Perhaps the CEO of every company that plans on building in downtown Louisville should read “The Death and Life of Great American Cities” written by Jane Jacobs. It describes this problem. Come on Louisville, start moving the way Cincinnati has!
This is an absolute tragedy for Louisville. While it can obviously make sense to remove a building in order to replace it with something better or more important, that is not generally what happened here. It makes you wonder what could have been without Urban Renewal. There are lots of lessons to be learned here including the reality that top urban planning “experts” gave us much of this anti-urban mess. Urban Renewal is a disastrous remnant from the “government can fix it all” mentality of the Johnson administration.
If Mr. Bailey rechecked history, it was not the Johnson administration and the “government can fix it all mentality” that ruined cities, but government can fix it all for big business and vested insider interests Downtown.

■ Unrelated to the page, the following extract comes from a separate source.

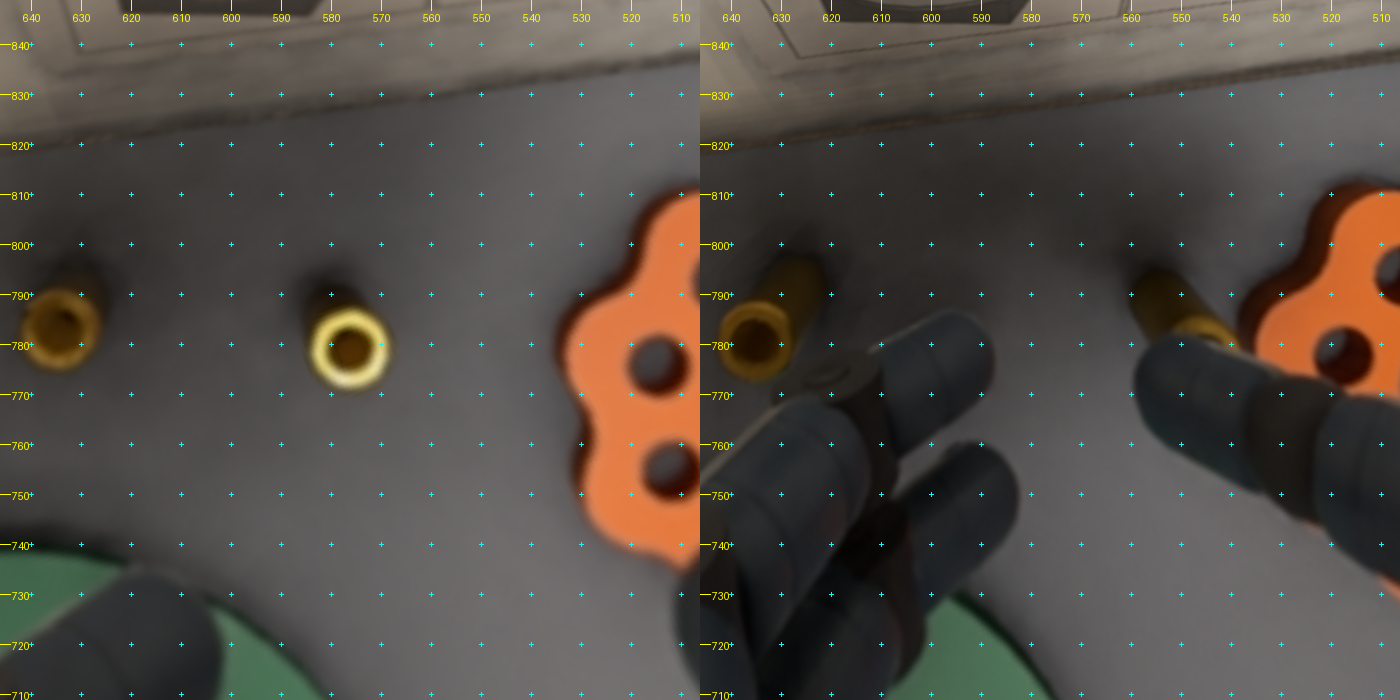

What became Urban Renewal already started before Kennedy and local elitists were more than eager to demolish Downtown “slums” and replace it with profiteering schlock and parking lots. The best description of that era’s mindset were the unheard complaints from the black community: NEGRO REMOVAL. And if Fourth Street Live and new hotel boondoggles are any example, the racist silliness continues. The bedpartner relationship between local big business and its government to butcher our community planning remains with the present Mayor, Greg Fischer, and their Metro Council, both Democrats and Republicans.

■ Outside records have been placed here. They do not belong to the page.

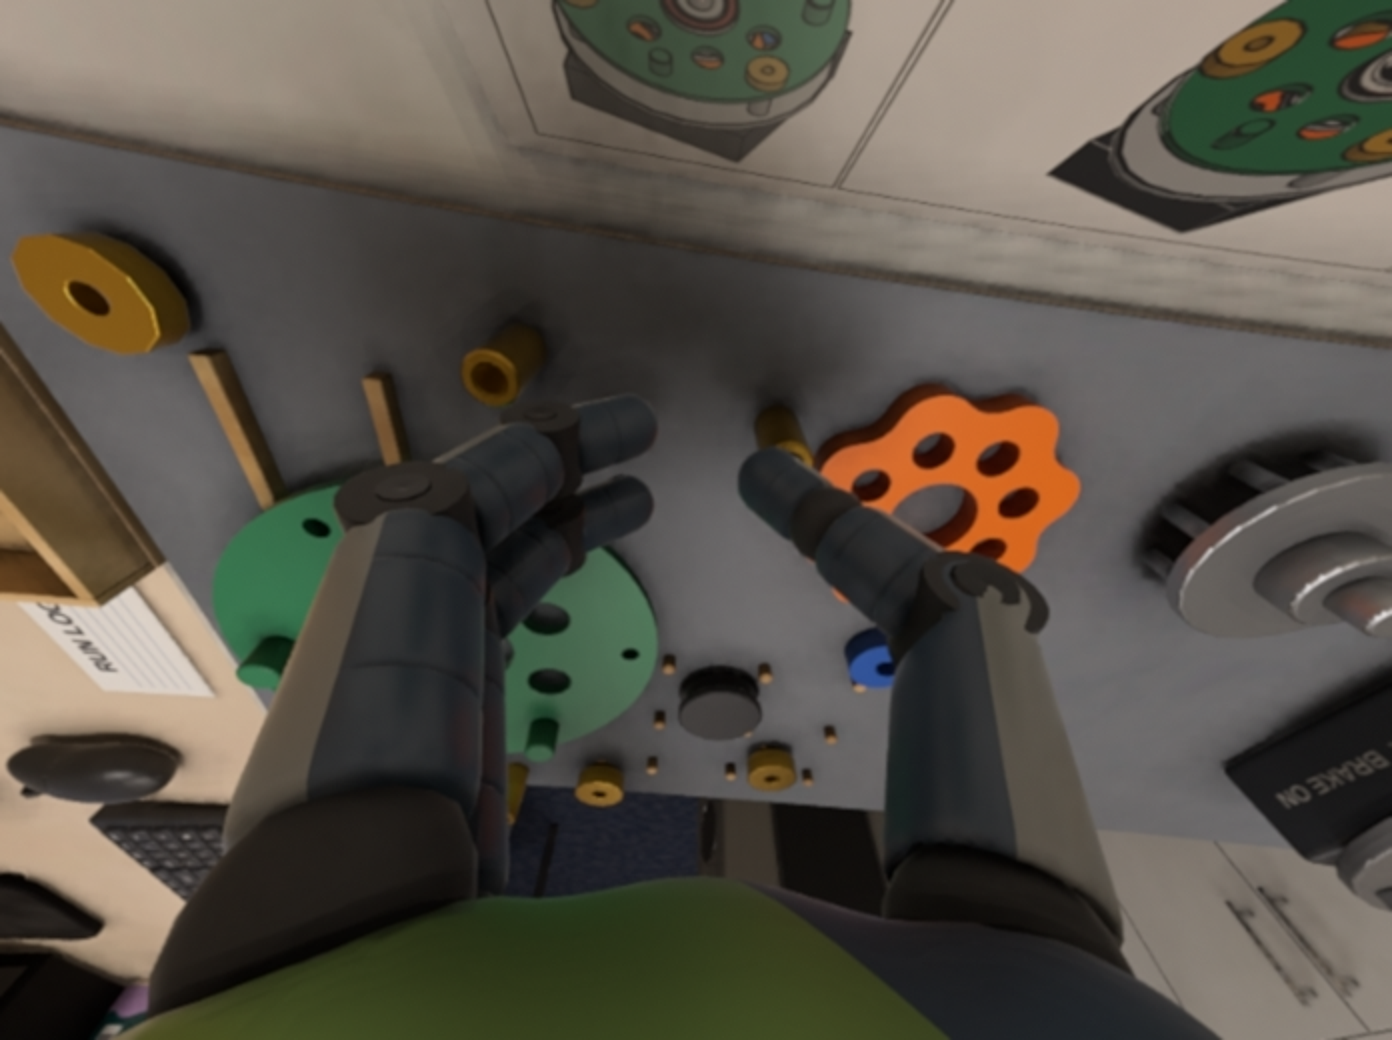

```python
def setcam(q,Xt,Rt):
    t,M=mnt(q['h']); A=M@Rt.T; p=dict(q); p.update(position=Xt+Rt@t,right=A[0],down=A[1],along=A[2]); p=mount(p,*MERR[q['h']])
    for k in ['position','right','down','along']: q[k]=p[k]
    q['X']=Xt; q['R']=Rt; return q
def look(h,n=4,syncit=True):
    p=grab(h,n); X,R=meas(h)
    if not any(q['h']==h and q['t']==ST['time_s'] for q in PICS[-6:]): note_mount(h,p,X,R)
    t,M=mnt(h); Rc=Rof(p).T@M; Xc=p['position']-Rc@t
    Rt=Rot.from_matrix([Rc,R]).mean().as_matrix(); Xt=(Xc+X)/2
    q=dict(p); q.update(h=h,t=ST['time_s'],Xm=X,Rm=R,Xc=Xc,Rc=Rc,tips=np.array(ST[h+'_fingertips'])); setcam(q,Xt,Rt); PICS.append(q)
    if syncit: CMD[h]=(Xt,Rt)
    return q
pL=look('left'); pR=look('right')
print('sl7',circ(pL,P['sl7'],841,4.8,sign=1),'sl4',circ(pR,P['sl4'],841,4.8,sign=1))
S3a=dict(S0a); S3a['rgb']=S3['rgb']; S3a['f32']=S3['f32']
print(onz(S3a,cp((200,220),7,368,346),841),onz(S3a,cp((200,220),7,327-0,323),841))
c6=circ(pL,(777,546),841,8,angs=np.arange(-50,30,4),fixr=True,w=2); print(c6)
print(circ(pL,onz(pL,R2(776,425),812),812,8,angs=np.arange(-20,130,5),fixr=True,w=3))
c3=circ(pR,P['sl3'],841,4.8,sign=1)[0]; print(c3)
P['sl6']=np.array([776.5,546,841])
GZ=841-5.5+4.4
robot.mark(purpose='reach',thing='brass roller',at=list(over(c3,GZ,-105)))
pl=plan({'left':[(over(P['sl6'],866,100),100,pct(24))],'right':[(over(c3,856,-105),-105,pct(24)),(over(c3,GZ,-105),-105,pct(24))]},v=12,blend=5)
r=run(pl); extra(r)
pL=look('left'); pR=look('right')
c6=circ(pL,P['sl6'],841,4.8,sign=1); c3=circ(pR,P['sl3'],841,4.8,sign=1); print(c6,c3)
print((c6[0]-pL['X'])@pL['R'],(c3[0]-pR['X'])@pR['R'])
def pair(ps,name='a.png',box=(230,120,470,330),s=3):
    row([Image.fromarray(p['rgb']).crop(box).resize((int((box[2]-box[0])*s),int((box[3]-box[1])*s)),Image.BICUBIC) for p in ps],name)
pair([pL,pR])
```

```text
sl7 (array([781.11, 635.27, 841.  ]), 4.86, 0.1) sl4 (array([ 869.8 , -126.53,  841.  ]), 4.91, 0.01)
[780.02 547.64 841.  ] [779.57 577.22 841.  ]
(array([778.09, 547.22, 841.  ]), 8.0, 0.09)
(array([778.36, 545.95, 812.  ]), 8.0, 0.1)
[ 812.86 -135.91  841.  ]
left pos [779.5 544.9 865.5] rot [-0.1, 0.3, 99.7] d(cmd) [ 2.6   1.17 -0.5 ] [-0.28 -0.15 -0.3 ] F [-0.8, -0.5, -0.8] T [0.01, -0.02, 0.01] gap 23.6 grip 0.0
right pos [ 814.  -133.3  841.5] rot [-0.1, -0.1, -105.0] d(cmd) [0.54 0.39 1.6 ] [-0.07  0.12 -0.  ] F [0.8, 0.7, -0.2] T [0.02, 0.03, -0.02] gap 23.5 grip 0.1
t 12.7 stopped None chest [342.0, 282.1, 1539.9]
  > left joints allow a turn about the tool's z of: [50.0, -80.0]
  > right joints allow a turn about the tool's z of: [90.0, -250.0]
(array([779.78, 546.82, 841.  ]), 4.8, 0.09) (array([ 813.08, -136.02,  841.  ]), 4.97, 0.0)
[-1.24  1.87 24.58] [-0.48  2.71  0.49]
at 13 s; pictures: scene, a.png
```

I wonder, to what extent did the 1937 flood contribute to white flight and the sucking out of money and resources from downtown and inner city neighborhoods in the west side that removed people that might have had the resources and inclination to fight against urban renewal? Would things look the same if we hadn’t had the two devastating floods or would much more of the city have been left intact?
Robert Moses did this very thing to NYC not too predistant to Louisville; esp., the Bronx. Razed entire tree-lined neighborhoods with beautiful homes to engineer a thruway. Then in the 50s and 60s, these were replaced by high-rise slums and looked what happened to the South Bronx. NYC urban shit hole. Now, most of these have razed and successfully revitalized. From what I have seen and read, Louisville lost much. We are clearly not NYC, but making strides.
Now they are aiming at the Highlands in the name of infill density. Come on, folks, why do you want to change the landscape of successful neighborhoods by stacking towers in the middle of human scale places? Repeat after me – if Louisville is a city of neighborhoods, let’s keep them.
Lived there in the mid 50s as a kid. Clarksdale too.